Quantity and quality of musical practice as predictors of performance quality

Williamon, A. and Valentine, E. (2000) Quantity and quality of musical practice as predictors of performance quality. British Journal of Psychology, 91 (3). pp. 353-376. ISSN 0007-1269 (print) 2044-8295 (online)


Twenty-two pianists, classified into four levels of skill, were asked to learn and memorize an assigned composition by J. S. Bach (different for each level). All practice was recorded on cassette tape. At the end of the learning process, the pianists performed their composition in a recital setting. The resulting performances were evaluated by three experienced piano teachers. From the cassette tapes, values for the quantity of practice were obtained.
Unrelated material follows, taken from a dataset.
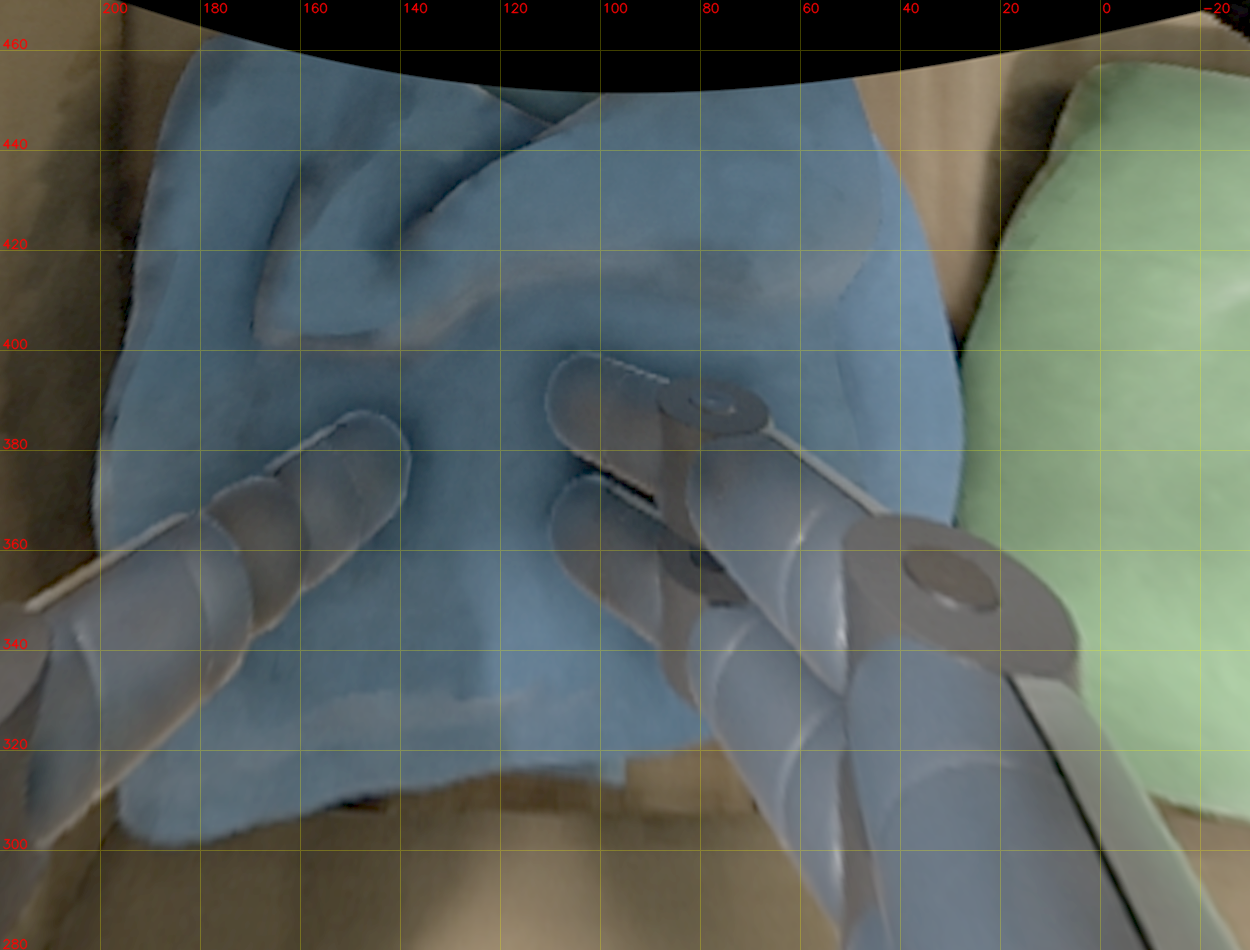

These values were compared across all four levels of skill and examined to reveal whether they were related to quality of performance. The analyses indicate that the standard deviations of the amount of time spent in each practice session increased systematically with level of skill and that pianists at higher levels spent more time in each practice session. Quantity of practice, however, was not significantly related to quality of performance. Rather, pianists who employed longer practice segments by the middle stage of practice produced better musical, communicative and technical performances. These findings stand in defiance of the argument that quantity of practice is the fundamental determinant of the quality of performance. Instead, they suggest that the content and quality of an individual s practice must be examined when investigating the determinants of musical skill.